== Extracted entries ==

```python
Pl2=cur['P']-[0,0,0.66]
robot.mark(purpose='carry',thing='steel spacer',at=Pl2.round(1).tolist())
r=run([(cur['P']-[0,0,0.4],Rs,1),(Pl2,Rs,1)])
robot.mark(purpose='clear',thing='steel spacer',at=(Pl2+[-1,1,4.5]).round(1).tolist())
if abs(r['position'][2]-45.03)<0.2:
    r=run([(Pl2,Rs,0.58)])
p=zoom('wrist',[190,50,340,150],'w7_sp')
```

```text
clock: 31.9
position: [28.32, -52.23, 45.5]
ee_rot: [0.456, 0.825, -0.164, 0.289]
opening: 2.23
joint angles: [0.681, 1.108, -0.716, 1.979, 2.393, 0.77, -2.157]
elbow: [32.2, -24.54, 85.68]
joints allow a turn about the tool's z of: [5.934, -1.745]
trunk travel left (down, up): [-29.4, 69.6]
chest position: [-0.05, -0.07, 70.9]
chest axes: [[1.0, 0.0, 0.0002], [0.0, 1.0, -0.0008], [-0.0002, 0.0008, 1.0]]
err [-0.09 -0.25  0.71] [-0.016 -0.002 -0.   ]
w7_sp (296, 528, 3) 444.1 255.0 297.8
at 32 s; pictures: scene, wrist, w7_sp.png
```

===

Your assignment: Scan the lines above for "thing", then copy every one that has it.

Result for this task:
robot.mark(purpose='carry',thing='steel spacer',at=Pl2.round(1).tolist())
robot.mark(purpose='clear',thing='steel spacer',at=(Pl2+[-1,1,4.5]).round(1).tolist())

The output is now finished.